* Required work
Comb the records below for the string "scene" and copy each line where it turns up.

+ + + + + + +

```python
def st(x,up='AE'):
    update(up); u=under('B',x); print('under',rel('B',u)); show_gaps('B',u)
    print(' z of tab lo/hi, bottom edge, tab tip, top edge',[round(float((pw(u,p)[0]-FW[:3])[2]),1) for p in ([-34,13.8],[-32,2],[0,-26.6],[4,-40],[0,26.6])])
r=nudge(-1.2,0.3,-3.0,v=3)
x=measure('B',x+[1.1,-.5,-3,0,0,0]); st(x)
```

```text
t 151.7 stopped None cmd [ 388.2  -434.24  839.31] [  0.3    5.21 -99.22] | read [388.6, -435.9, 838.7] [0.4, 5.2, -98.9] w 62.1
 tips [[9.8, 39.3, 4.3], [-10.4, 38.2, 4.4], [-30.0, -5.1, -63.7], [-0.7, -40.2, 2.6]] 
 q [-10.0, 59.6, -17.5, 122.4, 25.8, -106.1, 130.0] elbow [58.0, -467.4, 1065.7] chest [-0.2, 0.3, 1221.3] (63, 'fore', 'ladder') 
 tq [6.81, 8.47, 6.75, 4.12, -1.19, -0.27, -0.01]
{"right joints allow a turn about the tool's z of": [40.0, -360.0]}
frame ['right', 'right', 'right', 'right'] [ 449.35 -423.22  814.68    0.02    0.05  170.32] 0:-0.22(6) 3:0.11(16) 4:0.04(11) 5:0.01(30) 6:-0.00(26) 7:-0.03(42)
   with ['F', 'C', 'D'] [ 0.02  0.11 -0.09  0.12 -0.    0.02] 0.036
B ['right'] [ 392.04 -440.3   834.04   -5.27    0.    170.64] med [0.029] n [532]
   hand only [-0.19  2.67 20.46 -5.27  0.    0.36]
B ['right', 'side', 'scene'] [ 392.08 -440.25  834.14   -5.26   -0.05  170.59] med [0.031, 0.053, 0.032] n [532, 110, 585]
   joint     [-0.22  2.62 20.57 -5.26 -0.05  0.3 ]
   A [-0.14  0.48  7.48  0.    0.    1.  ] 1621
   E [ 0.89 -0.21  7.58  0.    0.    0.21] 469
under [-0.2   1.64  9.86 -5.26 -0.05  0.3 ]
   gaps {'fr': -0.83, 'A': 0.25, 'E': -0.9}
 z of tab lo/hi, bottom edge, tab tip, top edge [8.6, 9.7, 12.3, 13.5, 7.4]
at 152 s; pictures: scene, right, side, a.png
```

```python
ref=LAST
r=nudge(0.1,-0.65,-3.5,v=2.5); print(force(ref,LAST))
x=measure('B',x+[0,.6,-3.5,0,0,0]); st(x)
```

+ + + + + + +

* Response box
B ['right', 'side', 'scene'] [ 392.08 -440.25  834.14   -5.26   -0.05  170.59] med [0.031, 0.053, 0.032] n [532, 110, 585]
at 152 s; pictures: scene, right, side, a.png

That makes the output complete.